Send your young mathematicians to fight the war. French egalitarian effect.

Bourbaki 2024-02-20 212002
Bourbaki 2024-02-20 212002

Lack of pictures in Bourbaki

lack of pictures in Bourbaki's work, and ties to religion, puritans, protestants, jews.

Bourbaki no pic 2024-02-20
Bourbaki no pic 2024-02-20

Grothendieck on Bourbaki

Partly because ot the very success and impact of the project, the need for its continued development became much less pressing. The name of Bourbaki also started to elicit negative reactions: for many it represented a style to be avoided, rather than emulated. The backlash was gradually felt by the younger members of the group, which probably affected their own willingness to invest their efforts in the project. Grothendieck, for one, wrote openly about it in his memoirs:

I can recall my astonishment when in 1970 1 discovered the extent to which the name itself, Bourbaki, had become unpopular within large circles (theretofore unknown to me) of the mathematical world, which considered it more or less a synonym of elitism, of narrow-minded dogmatism, of a cult of “canonical” form at the expense of concrete understanding, of hermetism, of castrating anti-spontaneity and so on! (Grothendieck undated I, 49)
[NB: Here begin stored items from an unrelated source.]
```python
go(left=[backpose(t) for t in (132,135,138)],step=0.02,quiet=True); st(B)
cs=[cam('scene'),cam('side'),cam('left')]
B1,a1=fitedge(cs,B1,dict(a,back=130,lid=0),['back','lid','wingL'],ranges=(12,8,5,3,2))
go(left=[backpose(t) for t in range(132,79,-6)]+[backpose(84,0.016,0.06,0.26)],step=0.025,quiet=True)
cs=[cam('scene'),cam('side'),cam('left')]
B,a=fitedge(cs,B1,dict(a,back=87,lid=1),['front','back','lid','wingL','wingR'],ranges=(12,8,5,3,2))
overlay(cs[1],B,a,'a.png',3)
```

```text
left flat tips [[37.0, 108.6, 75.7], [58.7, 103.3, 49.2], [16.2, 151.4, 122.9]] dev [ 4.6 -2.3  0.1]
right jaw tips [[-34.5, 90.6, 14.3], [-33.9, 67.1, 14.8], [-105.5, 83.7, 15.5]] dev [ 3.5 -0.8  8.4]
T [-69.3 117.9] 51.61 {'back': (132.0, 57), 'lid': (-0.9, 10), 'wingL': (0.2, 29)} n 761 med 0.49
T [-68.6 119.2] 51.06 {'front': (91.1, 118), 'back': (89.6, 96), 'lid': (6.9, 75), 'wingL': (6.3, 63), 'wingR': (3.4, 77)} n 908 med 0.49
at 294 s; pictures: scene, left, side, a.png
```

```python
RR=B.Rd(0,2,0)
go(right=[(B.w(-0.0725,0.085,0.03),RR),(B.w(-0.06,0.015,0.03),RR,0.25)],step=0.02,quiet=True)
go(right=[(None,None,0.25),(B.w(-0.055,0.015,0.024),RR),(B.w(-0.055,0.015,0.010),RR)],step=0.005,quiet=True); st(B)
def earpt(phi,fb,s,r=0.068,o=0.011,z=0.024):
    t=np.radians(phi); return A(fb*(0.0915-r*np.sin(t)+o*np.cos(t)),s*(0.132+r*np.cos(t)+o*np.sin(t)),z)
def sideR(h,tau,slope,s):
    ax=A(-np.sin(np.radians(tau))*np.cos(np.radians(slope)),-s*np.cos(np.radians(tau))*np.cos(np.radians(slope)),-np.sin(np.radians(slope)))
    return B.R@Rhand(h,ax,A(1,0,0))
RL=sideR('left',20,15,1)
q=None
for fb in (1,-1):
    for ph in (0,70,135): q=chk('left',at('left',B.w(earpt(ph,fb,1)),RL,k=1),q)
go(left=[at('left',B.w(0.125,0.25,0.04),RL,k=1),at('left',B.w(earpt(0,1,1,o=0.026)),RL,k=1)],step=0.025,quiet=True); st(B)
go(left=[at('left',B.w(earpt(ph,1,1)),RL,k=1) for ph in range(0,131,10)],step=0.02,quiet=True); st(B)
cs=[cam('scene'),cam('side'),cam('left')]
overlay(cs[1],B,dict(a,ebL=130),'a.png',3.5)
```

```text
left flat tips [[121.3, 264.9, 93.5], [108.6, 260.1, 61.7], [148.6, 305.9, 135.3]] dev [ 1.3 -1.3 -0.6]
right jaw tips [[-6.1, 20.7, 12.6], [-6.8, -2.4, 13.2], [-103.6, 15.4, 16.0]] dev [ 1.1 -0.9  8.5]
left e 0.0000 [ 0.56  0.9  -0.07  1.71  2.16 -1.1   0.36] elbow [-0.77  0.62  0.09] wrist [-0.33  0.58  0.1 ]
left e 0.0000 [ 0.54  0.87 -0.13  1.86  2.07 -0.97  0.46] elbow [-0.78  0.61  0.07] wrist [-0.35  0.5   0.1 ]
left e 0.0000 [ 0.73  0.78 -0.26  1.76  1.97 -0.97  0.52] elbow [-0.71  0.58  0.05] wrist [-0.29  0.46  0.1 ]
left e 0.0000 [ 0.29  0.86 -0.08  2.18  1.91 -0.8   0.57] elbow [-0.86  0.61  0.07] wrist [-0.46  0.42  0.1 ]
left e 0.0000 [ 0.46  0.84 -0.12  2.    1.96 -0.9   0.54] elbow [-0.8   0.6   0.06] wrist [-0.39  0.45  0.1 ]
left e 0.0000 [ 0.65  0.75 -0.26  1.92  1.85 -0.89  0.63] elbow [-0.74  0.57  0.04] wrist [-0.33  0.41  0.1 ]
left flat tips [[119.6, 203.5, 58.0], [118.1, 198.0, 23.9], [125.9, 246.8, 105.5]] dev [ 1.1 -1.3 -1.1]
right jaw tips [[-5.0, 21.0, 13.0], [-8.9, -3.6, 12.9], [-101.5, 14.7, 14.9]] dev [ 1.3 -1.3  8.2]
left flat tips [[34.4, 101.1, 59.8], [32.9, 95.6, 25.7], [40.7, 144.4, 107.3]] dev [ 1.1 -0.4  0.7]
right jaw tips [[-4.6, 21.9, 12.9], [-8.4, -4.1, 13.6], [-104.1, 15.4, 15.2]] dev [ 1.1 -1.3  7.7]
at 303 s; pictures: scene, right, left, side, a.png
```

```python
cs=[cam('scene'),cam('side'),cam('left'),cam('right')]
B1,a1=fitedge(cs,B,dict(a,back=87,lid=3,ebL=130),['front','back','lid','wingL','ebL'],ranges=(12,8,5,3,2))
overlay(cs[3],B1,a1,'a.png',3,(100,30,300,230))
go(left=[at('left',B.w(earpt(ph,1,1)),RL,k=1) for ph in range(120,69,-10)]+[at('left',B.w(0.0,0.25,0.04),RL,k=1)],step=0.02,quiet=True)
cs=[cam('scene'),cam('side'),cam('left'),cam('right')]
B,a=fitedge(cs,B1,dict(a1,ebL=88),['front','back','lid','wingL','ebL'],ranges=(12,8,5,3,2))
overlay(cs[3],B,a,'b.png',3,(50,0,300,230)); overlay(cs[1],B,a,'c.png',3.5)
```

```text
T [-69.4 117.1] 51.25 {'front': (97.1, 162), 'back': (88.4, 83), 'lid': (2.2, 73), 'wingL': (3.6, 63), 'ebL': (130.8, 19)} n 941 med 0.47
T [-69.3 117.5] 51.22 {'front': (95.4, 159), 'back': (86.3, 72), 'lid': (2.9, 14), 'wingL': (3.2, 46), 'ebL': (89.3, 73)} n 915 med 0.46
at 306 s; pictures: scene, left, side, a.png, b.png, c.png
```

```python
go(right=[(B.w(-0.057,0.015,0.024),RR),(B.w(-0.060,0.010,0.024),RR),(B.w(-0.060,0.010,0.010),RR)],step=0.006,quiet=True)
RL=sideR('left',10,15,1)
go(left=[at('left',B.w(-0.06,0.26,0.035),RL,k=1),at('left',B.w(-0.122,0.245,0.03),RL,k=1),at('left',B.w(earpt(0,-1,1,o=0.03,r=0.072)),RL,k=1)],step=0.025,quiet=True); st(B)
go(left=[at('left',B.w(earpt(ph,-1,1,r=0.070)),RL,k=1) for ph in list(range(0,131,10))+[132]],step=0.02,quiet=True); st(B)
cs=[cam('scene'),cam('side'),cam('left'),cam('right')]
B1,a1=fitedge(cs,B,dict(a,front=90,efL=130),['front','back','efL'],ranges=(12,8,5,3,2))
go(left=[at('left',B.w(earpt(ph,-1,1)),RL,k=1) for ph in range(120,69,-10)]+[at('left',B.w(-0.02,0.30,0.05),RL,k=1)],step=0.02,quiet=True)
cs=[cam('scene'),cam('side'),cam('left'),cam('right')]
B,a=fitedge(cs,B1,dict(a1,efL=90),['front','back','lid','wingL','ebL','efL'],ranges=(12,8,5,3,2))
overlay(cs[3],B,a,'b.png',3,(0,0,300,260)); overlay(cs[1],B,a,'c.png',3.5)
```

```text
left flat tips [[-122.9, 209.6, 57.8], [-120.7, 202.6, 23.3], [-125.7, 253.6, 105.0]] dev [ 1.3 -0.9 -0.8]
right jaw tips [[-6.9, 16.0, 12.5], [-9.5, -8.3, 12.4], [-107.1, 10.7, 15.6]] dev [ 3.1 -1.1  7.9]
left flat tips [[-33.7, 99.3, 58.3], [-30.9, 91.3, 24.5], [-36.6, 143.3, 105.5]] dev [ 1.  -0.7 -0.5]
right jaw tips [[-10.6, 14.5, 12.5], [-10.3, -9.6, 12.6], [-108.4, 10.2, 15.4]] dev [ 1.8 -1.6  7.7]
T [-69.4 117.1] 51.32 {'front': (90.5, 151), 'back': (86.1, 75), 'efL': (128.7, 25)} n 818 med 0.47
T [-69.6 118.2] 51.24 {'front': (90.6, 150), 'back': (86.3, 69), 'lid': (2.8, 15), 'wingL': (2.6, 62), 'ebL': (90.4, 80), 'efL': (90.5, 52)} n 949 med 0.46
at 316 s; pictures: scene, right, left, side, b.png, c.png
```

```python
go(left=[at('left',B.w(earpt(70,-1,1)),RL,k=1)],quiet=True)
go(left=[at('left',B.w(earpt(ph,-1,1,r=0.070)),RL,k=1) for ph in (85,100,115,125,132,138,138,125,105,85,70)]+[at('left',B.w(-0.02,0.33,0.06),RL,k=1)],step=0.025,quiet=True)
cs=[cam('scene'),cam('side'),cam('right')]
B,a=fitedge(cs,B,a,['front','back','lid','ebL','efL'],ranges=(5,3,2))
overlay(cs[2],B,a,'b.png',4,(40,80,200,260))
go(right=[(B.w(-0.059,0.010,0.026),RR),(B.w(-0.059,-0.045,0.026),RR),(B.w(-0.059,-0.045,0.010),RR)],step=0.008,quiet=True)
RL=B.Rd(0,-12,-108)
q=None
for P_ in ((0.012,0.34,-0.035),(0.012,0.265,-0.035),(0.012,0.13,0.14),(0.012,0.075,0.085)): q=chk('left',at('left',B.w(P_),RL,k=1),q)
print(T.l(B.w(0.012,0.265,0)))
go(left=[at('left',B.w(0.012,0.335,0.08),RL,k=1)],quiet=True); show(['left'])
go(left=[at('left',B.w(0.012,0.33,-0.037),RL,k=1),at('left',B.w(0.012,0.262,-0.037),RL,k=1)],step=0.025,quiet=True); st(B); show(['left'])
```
Grothendieck also disapproved of the way some of his colleagues (possibly mainly Weil), disparaged interests and approaches that differed from the typical Bourbakian ones:

It was only during the sixties that, as I remember, some of my friends would denigrate mathematicians whose work did not interest them as “bullshitters”. Since this concerned matters hardly known to me at the time, I tended to accept such appraisals at face value, for I was impressed by such off-hand assurance — until the day when I discovered that such and such “bullshitters” were persons endowed with deep and original minds who had not had the luck of pleasing my brilliant friend. (Grothendieck undated I, 148)

Of course, one must bear in mind that these memoirs were written from a position of total retirement and deep hostility towards not just individual members of Bourbaki, but the scientific community in general.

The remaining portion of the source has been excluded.